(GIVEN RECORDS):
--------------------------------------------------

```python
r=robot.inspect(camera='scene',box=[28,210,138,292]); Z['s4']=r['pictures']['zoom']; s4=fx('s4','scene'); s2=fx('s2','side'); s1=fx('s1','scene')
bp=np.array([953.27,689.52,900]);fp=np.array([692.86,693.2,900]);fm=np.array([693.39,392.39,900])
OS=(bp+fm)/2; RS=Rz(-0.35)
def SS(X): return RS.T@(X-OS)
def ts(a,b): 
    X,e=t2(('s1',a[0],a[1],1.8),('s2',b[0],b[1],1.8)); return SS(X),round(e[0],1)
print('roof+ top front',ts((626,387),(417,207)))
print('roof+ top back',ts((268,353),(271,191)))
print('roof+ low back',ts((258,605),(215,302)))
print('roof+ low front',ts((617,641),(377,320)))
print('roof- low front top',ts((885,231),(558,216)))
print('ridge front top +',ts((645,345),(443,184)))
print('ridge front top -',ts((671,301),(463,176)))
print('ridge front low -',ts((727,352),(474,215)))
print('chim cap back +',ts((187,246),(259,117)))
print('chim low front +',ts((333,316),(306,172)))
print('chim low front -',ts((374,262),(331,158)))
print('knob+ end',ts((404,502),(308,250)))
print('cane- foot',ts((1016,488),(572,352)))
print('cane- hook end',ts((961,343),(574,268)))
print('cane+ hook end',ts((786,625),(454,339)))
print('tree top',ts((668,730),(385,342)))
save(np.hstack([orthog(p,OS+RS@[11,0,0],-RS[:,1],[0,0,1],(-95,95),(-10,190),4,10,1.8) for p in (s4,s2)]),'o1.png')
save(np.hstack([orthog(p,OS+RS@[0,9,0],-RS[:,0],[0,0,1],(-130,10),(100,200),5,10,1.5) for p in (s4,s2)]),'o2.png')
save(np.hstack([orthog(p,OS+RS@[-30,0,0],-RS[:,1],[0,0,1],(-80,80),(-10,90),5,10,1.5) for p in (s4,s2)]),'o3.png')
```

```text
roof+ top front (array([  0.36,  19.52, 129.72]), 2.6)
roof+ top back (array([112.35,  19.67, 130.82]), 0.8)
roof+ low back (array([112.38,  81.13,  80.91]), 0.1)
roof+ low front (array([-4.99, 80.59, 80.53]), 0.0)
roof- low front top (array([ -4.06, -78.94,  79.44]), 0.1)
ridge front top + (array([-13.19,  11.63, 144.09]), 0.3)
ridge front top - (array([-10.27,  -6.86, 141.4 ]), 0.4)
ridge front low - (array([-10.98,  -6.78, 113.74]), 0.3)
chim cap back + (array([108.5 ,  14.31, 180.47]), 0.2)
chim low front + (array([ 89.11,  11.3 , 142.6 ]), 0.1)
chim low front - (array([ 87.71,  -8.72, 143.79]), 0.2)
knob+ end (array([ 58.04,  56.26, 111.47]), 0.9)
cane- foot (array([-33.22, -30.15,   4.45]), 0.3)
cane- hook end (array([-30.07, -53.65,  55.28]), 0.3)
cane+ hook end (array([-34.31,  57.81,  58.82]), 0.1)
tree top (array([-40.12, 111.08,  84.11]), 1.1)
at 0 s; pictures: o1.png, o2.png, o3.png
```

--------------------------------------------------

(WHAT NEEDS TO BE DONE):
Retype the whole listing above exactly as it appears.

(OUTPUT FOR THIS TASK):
```python
r=robot.inspect(camera='scene',box=[28,210,138,292]); Z['s4']=r['pictures']['zoom']; s4=fx('s4','scene'); s2=fx('s2','side'); s1=fx('s1','scene')
bp=np.array([953.27,689.52,900]);fp=np.array([692.86,693.2,900]);fm=np.array([693.39,392.39,900])
OS=(bp+fm)/2; RS=Rz(-0.35)
def SS(X): return RS.T@(X-OS)
def ts(a,b): 
    X,e=t2(('s1',a[0],a[1],1.8),('s2',b[0],b[1],1.8)); return SS(X),round(e[0],1)
print('roof+ top front',ts((626,387),(417,207)))
print('roof+ top back',ts((268,353),(271,191)))
print('roof+ low back',ts((258,605),(215,302)))
print('roof+ low front',ts((617,641),(377,320)))
print('roof- low front top',ts((885,231),(558,216)))
print('ridge front top +',ts((645,345),(443,184)))
print('ridge front top -',ts((671,301),(463,176)))
print('ridge front low -',ts((727,352),(474,215)))
print('chim cap back +',ts((187,246),(259,117)))
print('chim low front +',ts((333,316),(306,172)))
print('chim low front -',ts((374,262),(331,158)))
print('knob+ end',ts((404,502),(308,250)))
print('cane- foot',ts((1016,488),(572,352)))
print('cane- hook end',ts((961,343),(574,268)))
print('cane+ hook end',ts((786,625),(454,339)))
print('tree top',ts((668,730),(385,342)))
save(np.hstack([orthog(p,OS+RS@[11,0,0],-RS[:,1],[0,0,1],(-95,95),(-10,190),4,10,1.8) for p in (s4,s2)]),'o1.png')
save(np.hstack([orthog(p,OS+RS@[0,9,0],-RS[:,0],[0,0,1],(-130,10),(100,200),5,10,1.5) for p in (s4,s2)]),'o2.png')
save(np.hstack([orthog(p,OS+RS@[-30,0,0],-RS[:,1],[0,0,1],(-80,80),(-10,90),5,10,1.5) for p in (s4,s2)]),'o3.png')
```

```text
roof+ top front (array([  0.36,  19.52, 129.72]), 2.6)
roof+ top back (array([112.35,  19.67, 130.82]), 0.8)
roof+ low back (array([112.38,  81.13,  80.91]), 0.1)
roof+ low front (array([-4.99, 80.59, 80.53]), 0.0)
roof- low front top (array([ -4.06, -78.94,  79.44]), 0.1)
ridge front top + (array([-13.19,  11.63, 144.09]), 0.3)
ridge front top - (array([-10.27,  -6.86, 141.4 ]), 0.4)
ridge front low - (array([-10.98,  -6.78, 113.74]), 0.3)
chim cap back + (array([108.5 ,  14.31, 180.47]), 0.2)
chim low front + (array([ 89.11,  11.3 , 142.6 ]), 0.1)
chim low front - (array([ 87.71,  -8.72, 143.79]), 0.2)
knob+ end (array([ 58.04,  56.26, 111.47]), 0.9)
cane- foot (array([-33.22, -30.15,   4.45]), 0.3)
cane- hook end (array([-30.07, -53.65,  55.28]), 0.3)
cane+ hook end (array([-34.31,  57.81,  58.82]), 0.1)
tree top (array([-40.12, 111.08,  84.11]), 1.1)
at 0 s; pictures: o1.png, o2.png, o3.png
```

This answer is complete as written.